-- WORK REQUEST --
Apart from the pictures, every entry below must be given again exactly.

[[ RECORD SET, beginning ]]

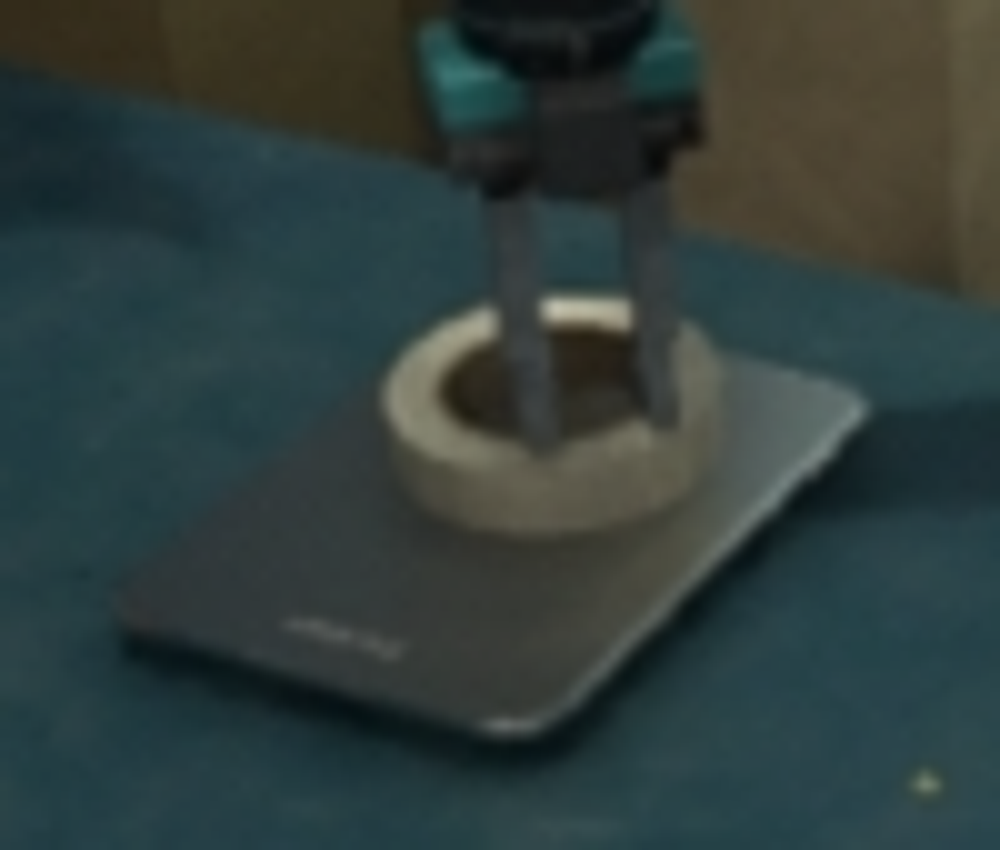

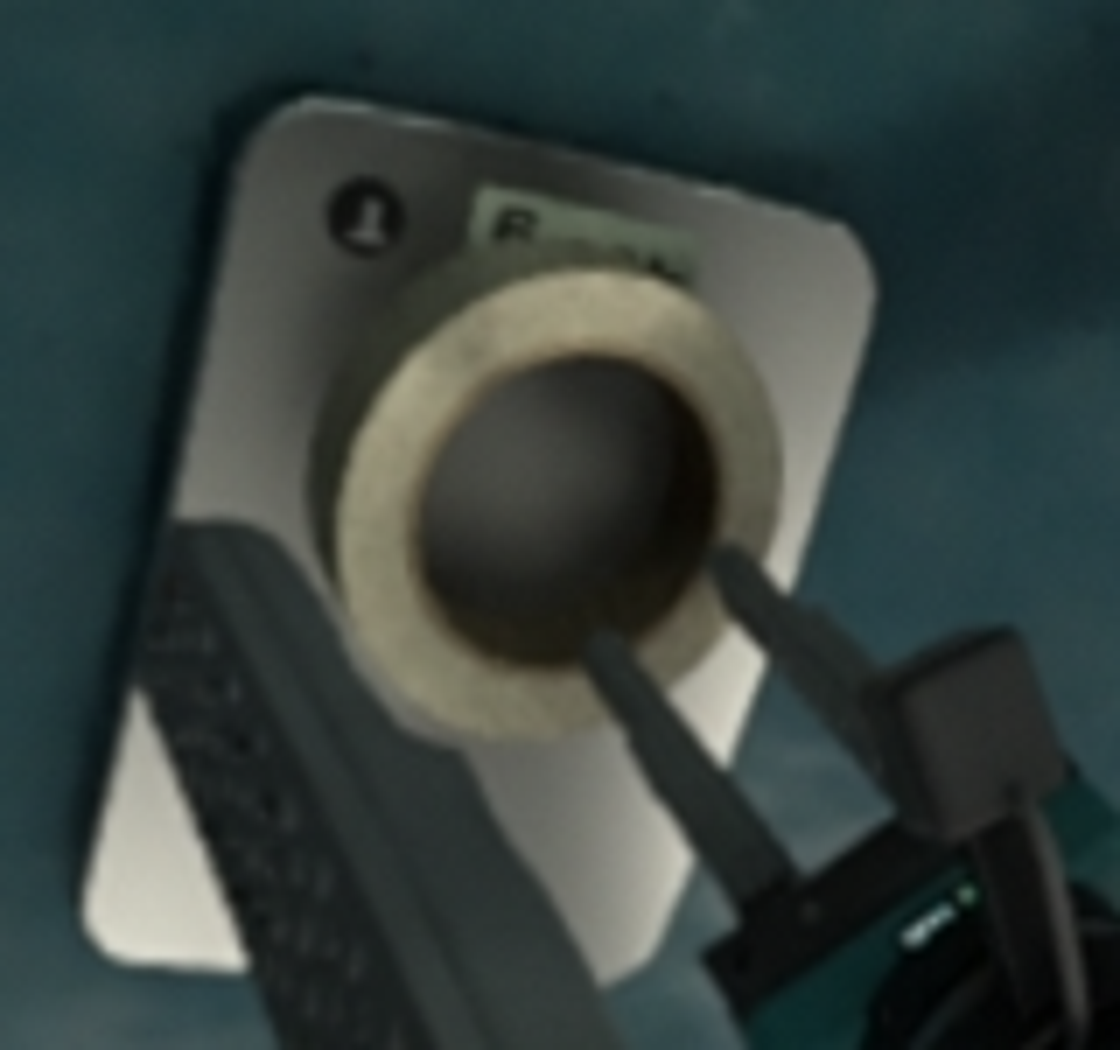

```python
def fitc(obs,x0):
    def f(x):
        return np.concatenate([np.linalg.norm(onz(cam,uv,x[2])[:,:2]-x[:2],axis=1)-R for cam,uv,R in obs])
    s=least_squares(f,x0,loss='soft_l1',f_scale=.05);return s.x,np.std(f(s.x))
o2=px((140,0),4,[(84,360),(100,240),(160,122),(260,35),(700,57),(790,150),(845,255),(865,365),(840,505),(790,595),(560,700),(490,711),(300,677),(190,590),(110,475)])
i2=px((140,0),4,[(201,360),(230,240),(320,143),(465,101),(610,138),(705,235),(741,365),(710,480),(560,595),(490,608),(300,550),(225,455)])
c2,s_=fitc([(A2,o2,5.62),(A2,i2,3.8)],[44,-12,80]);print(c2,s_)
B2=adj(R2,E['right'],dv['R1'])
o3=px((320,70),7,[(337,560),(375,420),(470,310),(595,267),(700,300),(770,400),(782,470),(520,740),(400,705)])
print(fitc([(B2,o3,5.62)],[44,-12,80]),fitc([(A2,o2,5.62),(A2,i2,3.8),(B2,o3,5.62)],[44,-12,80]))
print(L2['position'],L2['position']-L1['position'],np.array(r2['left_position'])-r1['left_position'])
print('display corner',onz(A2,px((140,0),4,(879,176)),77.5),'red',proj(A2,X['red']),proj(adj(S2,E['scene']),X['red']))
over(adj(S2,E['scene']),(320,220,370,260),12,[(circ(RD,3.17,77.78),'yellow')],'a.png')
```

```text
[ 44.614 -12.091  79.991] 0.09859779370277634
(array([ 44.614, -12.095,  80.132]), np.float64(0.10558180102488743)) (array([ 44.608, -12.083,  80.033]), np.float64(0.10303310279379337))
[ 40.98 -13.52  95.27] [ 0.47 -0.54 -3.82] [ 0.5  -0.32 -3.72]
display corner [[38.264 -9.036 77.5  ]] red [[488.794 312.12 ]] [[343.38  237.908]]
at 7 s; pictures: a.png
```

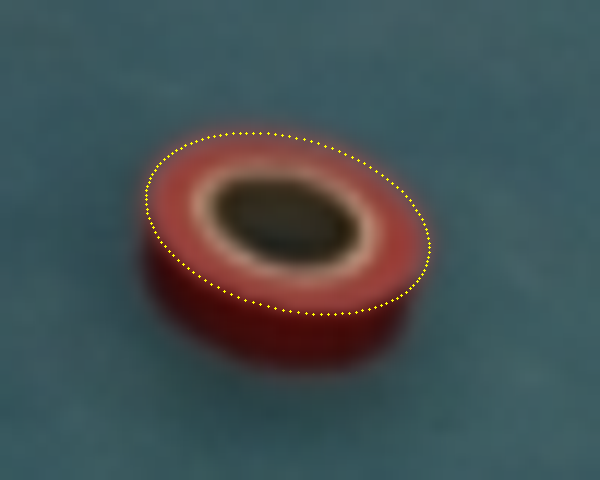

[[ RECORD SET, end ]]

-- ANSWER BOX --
```python
def fitc(obs,x0):
    def f(x):
        return np.concatenate([np.linalg.norm(onz(cam,uv,x[2])[:,:2]-x[:2],axis=1)-R for cam,uv,R in obs])
    s=least_squares(f,x0,loss='soft_l1',f_scale=.05);return s.x,np.std(f(s.x))
o2=px((140,0),4,[(84,360),(100,240),(160,122),(260,35),(700,57),(790,150),(845,255),(865,365),(840,505),(790,595),(560,700),(490,711),(300,677),(190,590),(110,475)])
i2=px((140,0),4,[(201,360),(230,240),(320,143),(465,101),(610,138),(705,235),(741,365),(710,480),(560,595),(490,608),(300,550),(225,455)])
c2,s_=fitc([(A2,o2,5.62),(A2,i2,3.8)],[44,-12,80]);print(c2,s_)
B2=adj(R2,E['right'],dv['R1'])
o3=px((320,70),7,[(337,560),(375,420),(470,310),(595,267),(700,300),(770,400),(782,470),(520,740),(400,705)])
print(fitc([(B2,o3,5.62)],[44,-12,80]),fitc([(A2,o2,5.62),(A2,i2,3.8),(B2,o3,5.62)],[44,-12,80]))
print(L2['position'],L2['position']-L1['position'],np.array(r2['left_position'])-r1['left_position'])
print('display corner',onz(A2,px((140,0),4,(879,176)),77.5),'red',proj(A2,X['red']),proj(adj(S2,E['scene']),X['red']))
over(adj(S2,E['scene']),(320,220,370,260),12,[(circ(RD,3.17,77.78),'yellow')],'a.png')
```

```text
[ 44.614 -12.091  79.991] 0.09859779370277634
(array([ 44.614, -12.095,  80.132]), np.float64(0.10558180102488743)) (array([ 44.608, -12.083,  80.033]), np.float64(0.10303310279379337))
[ 40.98 -13.52  95.27] [ 0.47 -0.54 -3.82] [ 0.5  -0.32 -3.72]
display corner [[38.264 -9.036 77.5  ]] red [[488.794 312.12 ]] [[343.38  237.908]]
at 7 s; pictures: a.png
```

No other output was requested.